Forty days have elapsed since the earthquake in Bam- an earthquake that killed over 68,000 people (unofficially) and destroyed the city and the ancient mud-brick citadel of Bam. The children of the Old Citadel School have finally gone back to school in the old citadel but as most buildings have been destroyed, class has been set up in the open air. The children have written compositions about their own experience of the earthquake and one by one are reading their composition out to the class. But one young girl, Fateme, does not want to read out loud her essay.

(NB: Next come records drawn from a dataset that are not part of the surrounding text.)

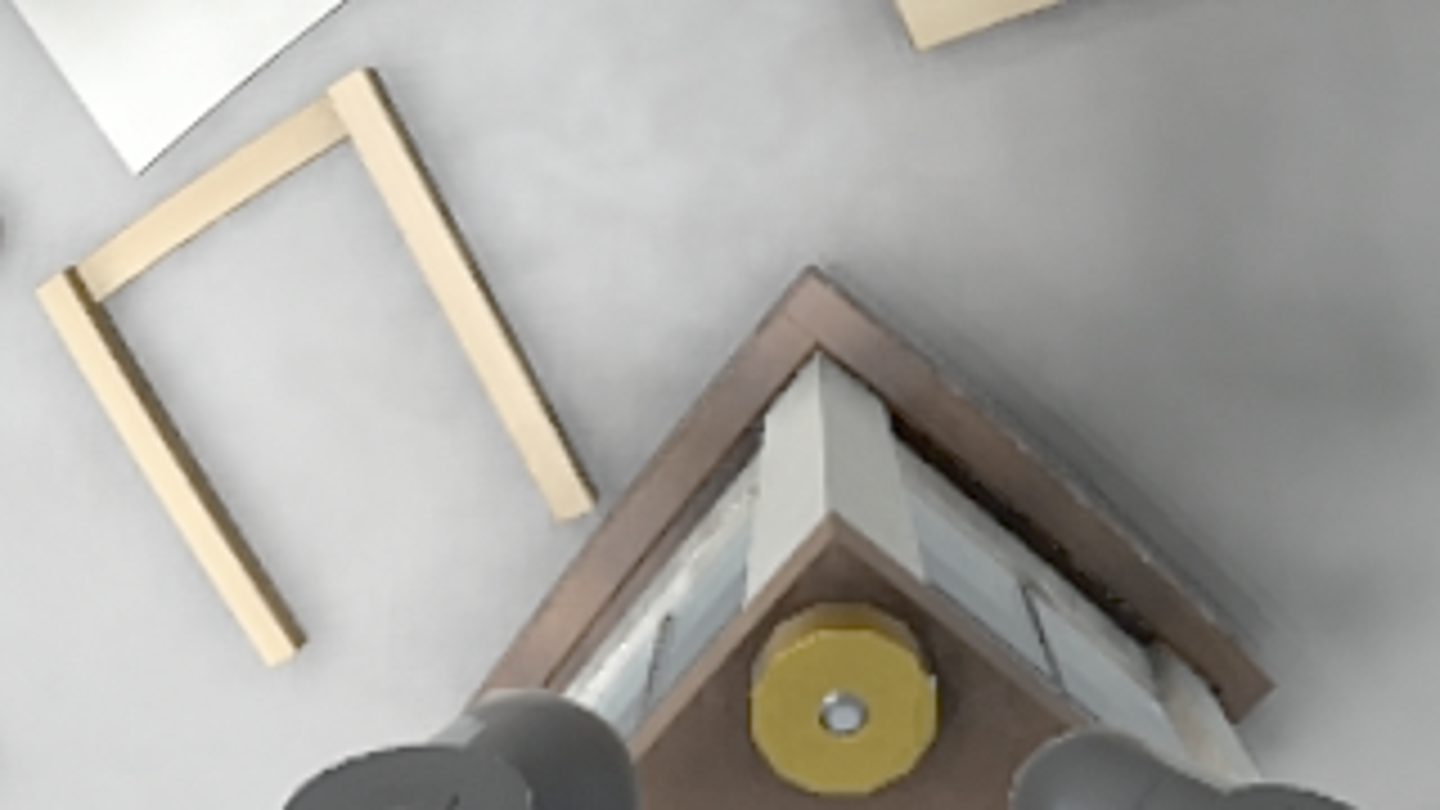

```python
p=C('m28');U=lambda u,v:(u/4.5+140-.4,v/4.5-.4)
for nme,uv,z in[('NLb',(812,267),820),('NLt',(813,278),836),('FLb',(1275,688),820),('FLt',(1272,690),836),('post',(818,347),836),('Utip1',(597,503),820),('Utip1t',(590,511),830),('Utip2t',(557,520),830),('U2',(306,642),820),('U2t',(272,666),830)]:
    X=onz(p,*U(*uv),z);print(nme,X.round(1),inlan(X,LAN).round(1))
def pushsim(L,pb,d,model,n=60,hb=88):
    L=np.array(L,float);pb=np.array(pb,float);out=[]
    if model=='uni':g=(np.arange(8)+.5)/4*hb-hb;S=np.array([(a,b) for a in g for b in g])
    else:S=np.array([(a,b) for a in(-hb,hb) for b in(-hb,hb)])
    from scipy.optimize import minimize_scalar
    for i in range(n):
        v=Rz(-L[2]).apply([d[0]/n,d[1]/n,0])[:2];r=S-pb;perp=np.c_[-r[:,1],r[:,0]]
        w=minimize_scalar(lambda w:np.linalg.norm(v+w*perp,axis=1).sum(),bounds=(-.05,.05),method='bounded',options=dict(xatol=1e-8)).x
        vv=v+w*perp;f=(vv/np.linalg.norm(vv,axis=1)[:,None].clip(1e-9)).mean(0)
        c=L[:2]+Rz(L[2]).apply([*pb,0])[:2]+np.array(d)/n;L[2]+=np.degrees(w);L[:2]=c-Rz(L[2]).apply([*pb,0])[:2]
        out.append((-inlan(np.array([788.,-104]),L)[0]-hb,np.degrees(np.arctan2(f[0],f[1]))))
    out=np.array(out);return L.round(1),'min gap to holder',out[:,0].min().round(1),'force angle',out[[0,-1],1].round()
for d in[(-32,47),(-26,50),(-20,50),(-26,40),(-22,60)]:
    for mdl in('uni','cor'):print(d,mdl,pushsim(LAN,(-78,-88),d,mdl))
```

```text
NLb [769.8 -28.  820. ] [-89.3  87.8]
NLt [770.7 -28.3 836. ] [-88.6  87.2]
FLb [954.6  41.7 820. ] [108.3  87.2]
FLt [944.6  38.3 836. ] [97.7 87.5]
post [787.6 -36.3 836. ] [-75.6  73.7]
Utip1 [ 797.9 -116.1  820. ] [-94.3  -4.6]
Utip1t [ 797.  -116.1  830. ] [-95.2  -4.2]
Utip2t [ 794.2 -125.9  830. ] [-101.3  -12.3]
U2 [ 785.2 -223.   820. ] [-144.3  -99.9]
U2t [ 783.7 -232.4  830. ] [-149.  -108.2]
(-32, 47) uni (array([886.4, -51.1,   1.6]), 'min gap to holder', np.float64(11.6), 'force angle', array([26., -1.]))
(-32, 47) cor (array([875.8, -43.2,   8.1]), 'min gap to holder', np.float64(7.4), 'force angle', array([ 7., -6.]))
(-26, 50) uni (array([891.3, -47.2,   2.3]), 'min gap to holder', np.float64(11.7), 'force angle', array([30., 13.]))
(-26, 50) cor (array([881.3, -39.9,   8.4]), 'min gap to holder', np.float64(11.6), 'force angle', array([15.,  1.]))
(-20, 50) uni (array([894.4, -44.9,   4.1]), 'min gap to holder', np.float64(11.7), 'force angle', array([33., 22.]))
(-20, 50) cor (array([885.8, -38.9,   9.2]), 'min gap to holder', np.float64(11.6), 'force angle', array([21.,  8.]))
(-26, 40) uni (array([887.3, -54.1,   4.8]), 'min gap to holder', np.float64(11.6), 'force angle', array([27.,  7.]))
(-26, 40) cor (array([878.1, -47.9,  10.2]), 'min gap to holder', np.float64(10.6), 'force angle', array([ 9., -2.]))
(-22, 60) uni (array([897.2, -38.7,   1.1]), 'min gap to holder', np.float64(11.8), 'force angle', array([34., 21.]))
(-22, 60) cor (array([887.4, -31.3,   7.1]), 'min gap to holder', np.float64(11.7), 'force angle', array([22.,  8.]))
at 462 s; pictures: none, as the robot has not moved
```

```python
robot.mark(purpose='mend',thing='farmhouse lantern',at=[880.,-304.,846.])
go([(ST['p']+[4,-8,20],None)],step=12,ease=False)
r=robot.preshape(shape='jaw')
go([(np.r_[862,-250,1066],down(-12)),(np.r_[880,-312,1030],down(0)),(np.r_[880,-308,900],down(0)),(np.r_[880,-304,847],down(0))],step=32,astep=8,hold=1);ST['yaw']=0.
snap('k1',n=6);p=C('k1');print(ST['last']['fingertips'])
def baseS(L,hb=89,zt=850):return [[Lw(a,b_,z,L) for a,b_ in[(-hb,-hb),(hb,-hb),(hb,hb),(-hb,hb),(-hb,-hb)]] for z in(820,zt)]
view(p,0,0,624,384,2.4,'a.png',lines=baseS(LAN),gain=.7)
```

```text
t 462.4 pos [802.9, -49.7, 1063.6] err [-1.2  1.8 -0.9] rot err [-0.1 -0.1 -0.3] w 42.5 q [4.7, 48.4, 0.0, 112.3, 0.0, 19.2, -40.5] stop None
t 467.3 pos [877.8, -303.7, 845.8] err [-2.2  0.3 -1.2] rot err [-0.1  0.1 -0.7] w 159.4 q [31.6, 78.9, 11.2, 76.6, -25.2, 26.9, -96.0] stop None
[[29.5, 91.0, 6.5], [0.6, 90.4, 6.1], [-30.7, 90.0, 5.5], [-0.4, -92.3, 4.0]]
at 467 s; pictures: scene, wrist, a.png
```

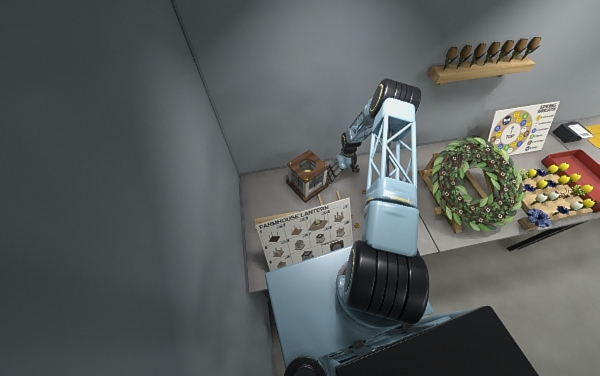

Iran: Behind Closed Cha-Dors
Director: Holly Morris

An installment of the popular PBS series “Adventure Divas.” We find the Divas in modern day Iran, a country struggling to balance Islamic ideals with contemporary realities. Often referred to as a regime that’s repressive towards women, the filmmakers come to understand Iran as a nation that is much more complicated than can be defined by a dress code or a dictator. We are witness to ways in which Iranian women break the rules, but more importantly what integral roles they play in the society.
American Fugitive: The Truth About Hassan
Director: Jean-Daniel Lafond

Revealed to the world in the 2001 movie "Kandahar," directed by Mohsen Makhmalbaf, David Theodore Belfield is wanted in the U.S. for the 1980 killing of an Iranian diplomat, and now lives in exile in Iran. The story of an unrepentant assassin and an articulate accuser. This is the story of Hassan, a Black American who, in 1980, in Washington, acting on a fatwa, assassinated the Shah’s representative to the United States, Ali Akbar Tabatabai. Since then, he has been wanted by the FBI and has lived in exile in Iran.